Depuis l’avis du Comité scientifique la charte a, il est vrai, été quelque peu revue, mais le résultat n’est malheureusement toujours pas à la hauteur. Les objectifs d’installation et de conversion en agriculture biologique permettront à peine de répondre à la loi Grenelle qui prévoit 20% de bio en 2020. Pire, les objectifs du plan ne répondent pas à la réglementation européenne. L’échéance de bon état écologique des masses d’eau côtière est fixée à 2027 quand la directive européenne sur l’eau impose une échéance à 2015. Comment l’État et les collectivités locales qui accompagnent ce plan peuvent-elles se dédouaner des obligations européennes en matière de droit de l’environnement? Devons nous rappeler que la France est toujours en contentieux avec l’Union européenne à ce sujet et que de nouvelles amendes, pourraient tomber si rien n’est fait. C’est inacceptable et au final, le contribuable paie l’irresponsabilité des politiques publiques menées à grand renfort de subventions ; les agriculteurs quant à eux sont poussés dans un système de production qui les enfonce chaque jour un peu plus dans la crise. Nous pourrions leur rendre un service considérable en leur proposant un accompagnement efficace pour les aider à changer de système et non une charte au rabais pour faire plaisir à certains, car bientôt les programmes d’actions de lutte contre la pollution des eaux par les nitrates deviendront obligatoires.

En effet, il faut rappeler qu’actuellement la politique de la France pour la lutte contre la pollution de l’eau par les nitrates est en cours de révision : des zones vulnérables doivent être redessinées et de nouveaux programmes d’actions définis. Cette mise à jour intervient alors qu’en février 2012 la Commission européenne a traduit la France devant la Cour de justice de l’Union européenne (CJUE) « pour n’avoir pas pris les mesures efficaces contre la pollution des eaux par les nitrates » car « La France n’a toujours pas désigné un certain nombre de zones vulnérables à la pollution par les nitrates », déplorait la Commission qui demandait « instamment à la France de prendre des mesures en désignant davantage de zones et en élaborant des plans appropriés ».

Certes nous sommes dans un contexte politique délicat avec les élections des Chambres d’agriculture ce qui pousse certains syndicats à critiquer les propositions de l’administration française et à demander un moratoire sur l’extension des zones vulnérables et à revoir complètement la copie sur le cadrage des 5èmes programmes d’actions Directive nitrates.

Mais ces excès ne sont pas partagés par tous. Certains acteurs de terrain s’engagent déjà pour modifier leurs pratiques en ce sens, mais leurs efforts ne sont malheureusement pas retranscrits dans cette charte.

Alors, profitons de l’aspect positif de ces chartes qui a été de mettre l’ensemble des acteurs concernés autour d’une table pour imaginer conjointement les conditions techniques, financières et agronomiques d’un passage de l’agriculture bretonne à un autre modèle respectueux des paysans et de la terre. Avec 600€/ha et en plus les aides de la PAC, nous pouvons mettre en œuvre une autre projet de territoire, plus audacieux, plus volontariste.

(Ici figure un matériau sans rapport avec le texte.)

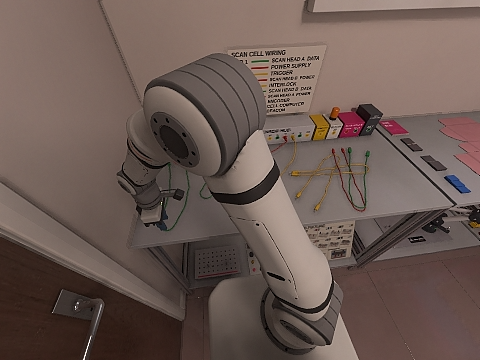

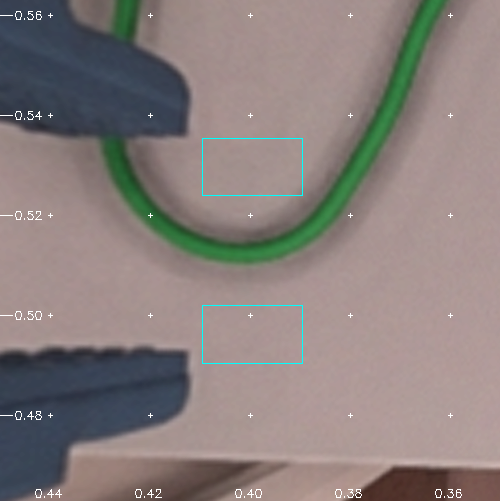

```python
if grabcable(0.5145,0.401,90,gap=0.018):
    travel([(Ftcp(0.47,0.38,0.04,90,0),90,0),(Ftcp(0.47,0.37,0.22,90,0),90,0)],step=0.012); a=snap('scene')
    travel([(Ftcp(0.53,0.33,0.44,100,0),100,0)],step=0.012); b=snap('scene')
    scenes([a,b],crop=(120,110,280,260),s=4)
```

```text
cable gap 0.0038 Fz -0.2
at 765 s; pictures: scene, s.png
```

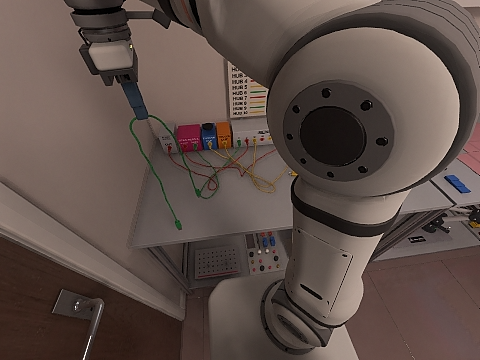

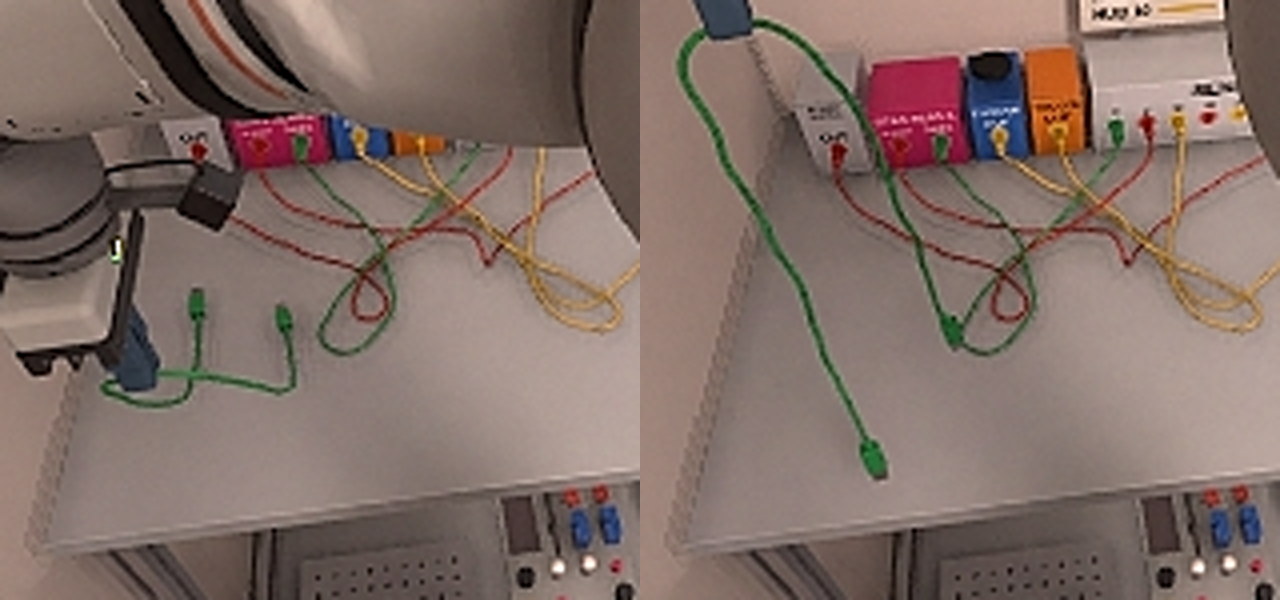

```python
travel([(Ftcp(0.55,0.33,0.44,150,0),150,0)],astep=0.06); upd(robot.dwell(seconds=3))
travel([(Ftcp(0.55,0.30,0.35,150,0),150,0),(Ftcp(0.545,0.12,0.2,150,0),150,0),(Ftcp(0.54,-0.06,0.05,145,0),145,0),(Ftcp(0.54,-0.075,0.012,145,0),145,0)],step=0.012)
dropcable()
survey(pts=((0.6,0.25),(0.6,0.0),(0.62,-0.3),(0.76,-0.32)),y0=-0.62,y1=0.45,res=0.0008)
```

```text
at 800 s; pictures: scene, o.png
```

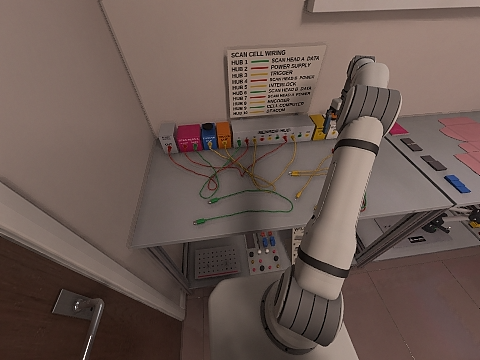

Pour conclure, cette charte ne tient pas compte de l’urgence de la situation et la chambre d’agriculture est omniprésente pour l’accompagnement des agriculteurs. Malheureusement, ces constats ne s’appliquent pas à cette seule charte de territoire. De manière générale, soumises à la pression de plusieurs lobby, elles ne respectent pas la législation et ne permettront pas d’atteindre les objectifs attendus.

Pour ces raisons, et malgré le contexte local décrit plus haut qui pourrait laisser espérer des possibilités de progrès, nous voterons contre.